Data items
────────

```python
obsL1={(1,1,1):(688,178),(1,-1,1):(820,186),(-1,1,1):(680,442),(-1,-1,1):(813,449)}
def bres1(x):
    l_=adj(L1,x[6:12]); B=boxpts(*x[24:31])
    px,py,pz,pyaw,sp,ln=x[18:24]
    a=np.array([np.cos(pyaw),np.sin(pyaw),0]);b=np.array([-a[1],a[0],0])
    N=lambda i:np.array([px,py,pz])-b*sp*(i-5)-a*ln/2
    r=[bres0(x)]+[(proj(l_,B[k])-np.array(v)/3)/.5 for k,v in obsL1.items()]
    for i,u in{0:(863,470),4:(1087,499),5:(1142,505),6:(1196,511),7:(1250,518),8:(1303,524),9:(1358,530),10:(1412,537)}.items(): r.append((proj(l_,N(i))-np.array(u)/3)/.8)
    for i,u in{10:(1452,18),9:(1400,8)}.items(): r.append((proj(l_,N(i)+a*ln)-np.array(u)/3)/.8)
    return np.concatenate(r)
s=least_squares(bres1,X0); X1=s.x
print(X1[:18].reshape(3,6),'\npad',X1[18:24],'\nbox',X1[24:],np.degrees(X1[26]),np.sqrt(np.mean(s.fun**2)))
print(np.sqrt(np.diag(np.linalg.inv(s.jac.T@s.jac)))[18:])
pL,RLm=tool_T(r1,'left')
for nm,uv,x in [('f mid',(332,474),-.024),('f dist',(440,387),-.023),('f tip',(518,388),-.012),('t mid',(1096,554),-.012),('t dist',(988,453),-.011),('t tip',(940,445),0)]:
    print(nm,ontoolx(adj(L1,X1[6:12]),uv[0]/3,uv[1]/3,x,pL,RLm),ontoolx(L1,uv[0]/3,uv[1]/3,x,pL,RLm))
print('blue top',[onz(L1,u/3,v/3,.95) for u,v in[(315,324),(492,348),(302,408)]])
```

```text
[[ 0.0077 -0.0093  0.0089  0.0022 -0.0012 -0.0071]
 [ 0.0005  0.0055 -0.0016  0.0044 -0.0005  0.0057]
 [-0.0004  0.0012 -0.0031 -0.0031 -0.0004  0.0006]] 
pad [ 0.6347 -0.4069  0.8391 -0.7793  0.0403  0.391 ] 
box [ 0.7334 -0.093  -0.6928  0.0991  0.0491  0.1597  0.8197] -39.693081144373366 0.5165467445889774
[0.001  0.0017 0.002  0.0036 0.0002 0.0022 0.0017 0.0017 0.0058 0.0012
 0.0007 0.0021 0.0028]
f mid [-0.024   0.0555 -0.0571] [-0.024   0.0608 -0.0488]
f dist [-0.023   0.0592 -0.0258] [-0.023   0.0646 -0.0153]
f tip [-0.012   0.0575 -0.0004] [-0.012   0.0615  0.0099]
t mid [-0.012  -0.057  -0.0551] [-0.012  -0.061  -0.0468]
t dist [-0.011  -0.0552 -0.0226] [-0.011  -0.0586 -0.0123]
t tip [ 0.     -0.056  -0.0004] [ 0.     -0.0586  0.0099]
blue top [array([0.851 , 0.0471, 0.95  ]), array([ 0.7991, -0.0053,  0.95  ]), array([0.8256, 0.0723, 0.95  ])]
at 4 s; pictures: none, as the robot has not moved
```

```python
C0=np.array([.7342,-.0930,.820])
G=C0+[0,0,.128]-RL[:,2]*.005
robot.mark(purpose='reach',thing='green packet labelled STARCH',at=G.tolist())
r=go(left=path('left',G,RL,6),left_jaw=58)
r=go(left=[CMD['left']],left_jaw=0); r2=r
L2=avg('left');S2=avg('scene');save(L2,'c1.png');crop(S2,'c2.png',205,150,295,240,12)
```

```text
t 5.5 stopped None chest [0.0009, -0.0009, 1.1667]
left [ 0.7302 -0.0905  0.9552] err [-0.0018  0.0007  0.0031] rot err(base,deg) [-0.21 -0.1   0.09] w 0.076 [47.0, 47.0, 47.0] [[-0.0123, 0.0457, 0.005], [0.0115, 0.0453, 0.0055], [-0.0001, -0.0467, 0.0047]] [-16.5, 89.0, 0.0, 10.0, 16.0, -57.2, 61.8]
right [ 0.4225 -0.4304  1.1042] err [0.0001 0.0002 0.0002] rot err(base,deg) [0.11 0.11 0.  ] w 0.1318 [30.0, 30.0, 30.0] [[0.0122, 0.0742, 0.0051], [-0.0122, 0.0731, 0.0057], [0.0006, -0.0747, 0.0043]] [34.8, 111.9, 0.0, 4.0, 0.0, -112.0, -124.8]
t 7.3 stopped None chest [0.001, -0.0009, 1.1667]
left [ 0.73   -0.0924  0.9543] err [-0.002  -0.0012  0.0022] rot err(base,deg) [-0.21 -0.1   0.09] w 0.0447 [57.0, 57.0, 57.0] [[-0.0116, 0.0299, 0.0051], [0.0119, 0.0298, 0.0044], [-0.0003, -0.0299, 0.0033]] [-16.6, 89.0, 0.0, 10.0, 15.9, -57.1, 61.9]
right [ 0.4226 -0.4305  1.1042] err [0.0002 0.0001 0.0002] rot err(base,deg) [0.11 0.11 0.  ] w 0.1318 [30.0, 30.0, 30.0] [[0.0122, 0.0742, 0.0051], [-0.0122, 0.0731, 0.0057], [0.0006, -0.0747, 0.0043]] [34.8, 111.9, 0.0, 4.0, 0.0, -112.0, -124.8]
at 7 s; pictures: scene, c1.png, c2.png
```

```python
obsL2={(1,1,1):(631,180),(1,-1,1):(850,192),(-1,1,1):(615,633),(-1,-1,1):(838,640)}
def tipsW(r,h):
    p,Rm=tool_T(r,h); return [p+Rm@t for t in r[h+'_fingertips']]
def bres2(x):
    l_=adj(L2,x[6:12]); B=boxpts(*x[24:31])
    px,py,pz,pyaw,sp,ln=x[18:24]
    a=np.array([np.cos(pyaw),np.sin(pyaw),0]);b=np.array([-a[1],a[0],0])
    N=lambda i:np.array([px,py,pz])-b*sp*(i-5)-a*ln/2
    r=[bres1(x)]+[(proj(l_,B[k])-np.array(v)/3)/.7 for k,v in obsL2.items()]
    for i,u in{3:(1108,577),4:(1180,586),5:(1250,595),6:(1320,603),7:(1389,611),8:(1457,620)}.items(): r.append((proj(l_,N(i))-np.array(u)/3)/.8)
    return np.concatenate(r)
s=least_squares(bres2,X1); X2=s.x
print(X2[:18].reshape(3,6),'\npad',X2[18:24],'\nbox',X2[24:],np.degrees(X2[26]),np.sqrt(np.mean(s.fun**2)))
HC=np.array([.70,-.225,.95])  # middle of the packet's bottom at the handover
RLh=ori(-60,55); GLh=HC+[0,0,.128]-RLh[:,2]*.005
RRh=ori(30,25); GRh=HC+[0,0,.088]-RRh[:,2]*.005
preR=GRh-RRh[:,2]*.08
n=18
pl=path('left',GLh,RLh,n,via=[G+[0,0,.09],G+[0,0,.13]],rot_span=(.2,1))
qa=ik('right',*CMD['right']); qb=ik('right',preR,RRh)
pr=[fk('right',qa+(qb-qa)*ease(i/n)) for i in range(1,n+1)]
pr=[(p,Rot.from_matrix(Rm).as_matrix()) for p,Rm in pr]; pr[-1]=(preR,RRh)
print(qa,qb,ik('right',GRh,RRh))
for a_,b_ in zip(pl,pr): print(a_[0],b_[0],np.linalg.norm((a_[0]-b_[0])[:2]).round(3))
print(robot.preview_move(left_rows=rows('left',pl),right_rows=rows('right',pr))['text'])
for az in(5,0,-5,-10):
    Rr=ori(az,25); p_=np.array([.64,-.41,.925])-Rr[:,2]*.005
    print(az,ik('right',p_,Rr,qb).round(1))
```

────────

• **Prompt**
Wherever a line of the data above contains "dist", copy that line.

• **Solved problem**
for nm,uv,x in [('f mid',(332,474),-.024),('f dist',(440,387),-.023),('f tip',(518,388),-.012),('t mid',(1096,554),-.012),('t dist',(988,453),-.011),('t tip',(940,445),0)]:
f dist [-0.023   0.0592 -0.0258] [-0.023   0.0646 -0.0153]
t dist [-0.011  -0.0552 -0.0226] [-0.011  -0.0586 -0.0123]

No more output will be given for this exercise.